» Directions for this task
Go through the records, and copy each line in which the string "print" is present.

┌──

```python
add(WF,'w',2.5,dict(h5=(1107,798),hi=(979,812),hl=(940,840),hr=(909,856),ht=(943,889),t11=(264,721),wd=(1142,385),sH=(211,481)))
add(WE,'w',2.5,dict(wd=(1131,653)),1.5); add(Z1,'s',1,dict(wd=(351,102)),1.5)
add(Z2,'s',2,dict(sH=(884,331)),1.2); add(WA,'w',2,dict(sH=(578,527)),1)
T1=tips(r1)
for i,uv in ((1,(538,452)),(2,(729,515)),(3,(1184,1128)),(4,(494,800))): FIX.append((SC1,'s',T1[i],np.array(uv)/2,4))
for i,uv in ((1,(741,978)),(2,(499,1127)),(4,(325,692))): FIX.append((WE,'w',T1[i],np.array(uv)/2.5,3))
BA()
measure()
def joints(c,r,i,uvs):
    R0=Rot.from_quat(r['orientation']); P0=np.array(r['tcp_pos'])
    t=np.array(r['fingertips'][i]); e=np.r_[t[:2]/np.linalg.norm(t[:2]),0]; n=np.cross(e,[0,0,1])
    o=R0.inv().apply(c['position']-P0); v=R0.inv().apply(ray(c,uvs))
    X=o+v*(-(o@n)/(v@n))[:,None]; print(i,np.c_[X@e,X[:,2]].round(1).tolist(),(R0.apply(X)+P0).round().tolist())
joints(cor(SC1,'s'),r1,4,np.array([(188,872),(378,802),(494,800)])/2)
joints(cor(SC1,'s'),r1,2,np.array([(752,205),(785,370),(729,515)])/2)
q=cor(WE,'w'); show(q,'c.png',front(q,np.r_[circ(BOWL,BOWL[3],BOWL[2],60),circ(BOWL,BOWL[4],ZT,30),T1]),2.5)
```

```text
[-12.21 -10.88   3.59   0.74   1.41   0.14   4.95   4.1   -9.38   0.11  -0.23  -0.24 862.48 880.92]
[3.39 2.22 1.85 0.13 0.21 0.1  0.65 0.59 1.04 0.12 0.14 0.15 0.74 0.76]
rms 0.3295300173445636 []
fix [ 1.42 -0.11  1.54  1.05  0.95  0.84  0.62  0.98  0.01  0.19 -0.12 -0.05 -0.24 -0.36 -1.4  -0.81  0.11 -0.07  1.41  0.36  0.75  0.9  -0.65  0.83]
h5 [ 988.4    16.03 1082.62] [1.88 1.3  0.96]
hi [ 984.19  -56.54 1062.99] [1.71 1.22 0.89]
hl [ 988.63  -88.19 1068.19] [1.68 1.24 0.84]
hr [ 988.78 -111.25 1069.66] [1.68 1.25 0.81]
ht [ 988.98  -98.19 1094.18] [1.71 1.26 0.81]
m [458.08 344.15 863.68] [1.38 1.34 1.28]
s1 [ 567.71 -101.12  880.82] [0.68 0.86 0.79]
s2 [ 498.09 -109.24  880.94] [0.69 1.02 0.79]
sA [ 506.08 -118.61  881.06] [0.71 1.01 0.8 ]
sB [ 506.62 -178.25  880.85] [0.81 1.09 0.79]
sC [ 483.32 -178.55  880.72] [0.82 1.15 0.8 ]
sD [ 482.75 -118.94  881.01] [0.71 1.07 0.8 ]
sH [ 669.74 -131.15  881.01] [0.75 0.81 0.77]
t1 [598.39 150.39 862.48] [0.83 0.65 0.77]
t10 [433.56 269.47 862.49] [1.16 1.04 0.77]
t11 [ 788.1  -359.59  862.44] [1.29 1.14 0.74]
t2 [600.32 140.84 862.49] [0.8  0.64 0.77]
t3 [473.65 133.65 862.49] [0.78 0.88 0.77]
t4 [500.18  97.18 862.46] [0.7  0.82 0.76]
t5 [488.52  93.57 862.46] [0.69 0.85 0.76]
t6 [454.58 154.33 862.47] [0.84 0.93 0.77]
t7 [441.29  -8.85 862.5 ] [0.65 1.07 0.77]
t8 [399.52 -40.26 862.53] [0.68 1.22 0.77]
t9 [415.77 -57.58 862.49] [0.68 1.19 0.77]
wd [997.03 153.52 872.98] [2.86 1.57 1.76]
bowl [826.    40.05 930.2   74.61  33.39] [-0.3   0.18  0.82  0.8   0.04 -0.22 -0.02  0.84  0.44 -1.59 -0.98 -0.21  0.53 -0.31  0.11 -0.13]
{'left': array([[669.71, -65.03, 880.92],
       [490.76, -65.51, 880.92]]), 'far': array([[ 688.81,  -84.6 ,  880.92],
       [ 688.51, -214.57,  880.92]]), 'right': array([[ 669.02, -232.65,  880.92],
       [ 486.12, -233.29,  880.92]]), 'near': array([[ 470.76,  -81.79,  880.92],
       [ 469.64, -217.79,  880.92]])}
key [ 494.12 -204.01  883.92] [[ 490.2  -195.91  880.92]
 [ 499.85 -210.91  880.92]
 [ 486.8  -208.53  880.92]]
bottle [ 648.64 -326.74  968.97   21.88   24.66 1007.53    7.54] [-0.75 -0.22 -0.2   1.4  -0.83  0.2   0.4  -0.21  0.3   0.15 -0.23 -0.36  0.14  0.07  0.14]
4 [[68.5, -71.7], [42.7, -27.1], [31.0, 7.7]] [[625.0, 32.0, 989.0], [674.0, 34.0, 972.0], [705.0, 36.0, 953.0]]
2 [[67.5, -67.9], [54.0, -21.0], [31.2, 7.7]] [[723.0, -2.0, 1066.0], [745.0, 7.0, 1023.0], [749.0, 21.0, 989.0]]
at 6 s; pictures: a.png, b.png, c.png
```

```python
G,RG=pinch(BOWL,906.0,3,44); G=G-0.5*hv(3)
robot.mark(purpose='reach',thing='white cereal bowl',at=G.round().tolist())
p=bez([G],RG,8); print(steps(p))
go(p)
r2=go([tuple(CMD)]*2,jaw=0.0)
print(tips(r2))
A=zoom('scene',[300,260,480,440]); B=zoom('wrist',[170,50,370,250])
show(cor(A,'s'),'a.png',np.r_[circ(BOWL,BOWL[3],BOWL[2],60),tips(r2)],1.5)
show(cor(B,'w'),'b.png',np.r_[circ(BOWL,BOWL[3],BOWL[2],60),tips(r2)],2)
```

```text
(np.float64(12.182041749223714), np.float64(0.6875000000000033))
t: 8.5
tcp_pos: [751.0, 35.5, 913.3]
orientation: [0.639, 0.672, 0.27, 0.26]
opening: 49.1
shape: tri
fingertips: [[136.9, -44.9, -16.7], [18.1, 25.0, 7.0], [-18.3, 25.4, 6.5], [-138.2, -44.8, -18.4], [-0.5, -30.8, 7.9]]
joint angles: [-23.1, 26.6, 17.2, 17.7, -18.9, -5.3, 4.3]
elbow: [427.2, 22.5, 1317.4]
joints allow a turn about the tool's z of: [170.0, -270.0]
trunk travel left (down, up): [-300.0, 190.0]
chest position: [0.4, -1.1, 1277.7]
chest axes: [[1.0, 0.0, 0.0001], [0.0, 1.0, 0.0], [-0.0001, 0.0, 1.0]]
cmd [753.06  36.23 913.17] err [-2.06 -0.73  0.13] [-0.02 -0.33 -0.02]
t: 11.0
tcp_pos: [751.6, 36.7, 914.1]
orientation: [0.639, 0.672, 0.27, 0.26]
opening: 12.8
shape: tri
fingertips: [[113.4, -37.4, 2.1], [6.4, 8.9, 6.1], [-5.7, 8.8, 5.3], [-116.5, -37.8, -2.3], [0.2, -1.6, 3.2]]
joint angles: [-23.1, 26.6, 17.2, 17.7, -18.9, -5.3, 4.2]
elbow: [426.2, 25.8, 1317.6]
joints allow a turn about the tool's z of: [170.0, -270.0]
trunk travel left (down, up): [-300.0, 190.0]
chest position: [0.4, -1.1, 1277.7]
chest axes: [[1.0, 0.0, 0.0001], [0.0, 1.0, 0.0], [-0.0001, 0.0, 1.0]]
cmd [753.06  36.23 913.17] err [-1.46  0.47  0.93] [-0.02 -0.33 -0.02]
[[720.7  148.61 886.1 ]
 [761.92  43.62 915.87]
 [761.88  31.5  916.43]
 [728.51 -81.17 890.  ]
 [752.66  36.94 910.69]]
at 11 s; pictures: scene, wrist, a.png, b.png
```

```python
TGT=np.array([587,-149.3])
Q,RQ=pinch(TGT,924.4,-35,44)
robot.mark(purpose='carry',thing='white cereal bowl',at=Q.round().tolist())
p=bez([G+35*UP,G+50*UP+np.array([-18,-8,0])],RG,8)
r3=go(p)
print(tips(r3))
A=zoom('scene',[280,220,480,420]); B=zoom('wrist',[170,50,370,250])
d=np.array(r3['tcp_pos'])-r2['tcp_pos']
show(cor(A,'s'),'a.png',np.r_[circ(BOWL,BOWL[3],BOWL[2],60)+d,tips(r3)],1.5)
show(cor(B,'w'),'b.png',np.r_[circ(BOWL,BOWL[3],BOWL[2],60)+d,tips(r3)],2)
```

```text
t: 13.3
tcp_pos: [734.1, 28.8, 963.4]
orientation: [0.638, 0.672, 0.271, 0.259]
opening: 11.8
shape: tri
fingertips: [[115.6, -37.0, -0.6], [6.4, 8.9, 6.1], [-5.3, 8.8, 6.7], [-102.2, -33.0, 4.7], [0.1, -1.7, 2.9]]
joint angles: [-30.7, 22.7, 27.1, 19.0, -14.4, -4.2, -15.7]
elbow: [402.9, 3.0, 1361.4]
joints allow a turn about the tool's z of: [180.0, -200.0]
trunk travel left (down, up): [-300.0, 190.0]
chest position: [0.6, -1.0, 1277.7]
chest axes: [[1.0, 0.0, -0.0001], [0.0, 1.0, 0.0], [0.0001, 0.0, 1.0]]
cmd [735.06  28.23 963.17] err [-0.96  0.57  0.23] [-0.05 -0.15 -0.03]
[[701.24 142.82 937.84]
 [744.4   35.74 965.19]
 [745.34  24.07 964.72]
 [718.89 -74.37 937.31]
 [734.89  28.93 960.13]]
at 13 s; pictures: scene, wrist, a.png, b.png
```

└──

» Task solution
    X=o+v*(-(o@n)/(v@n))[:,None]; print(i,np.c_[X@e,X[:,2]].round(1).tolist(),(R0.apply(X)+P0).round().tolist())
p=bez([G],RG,8); print(steps(p))
print(tips(r2))
print(tips(r3))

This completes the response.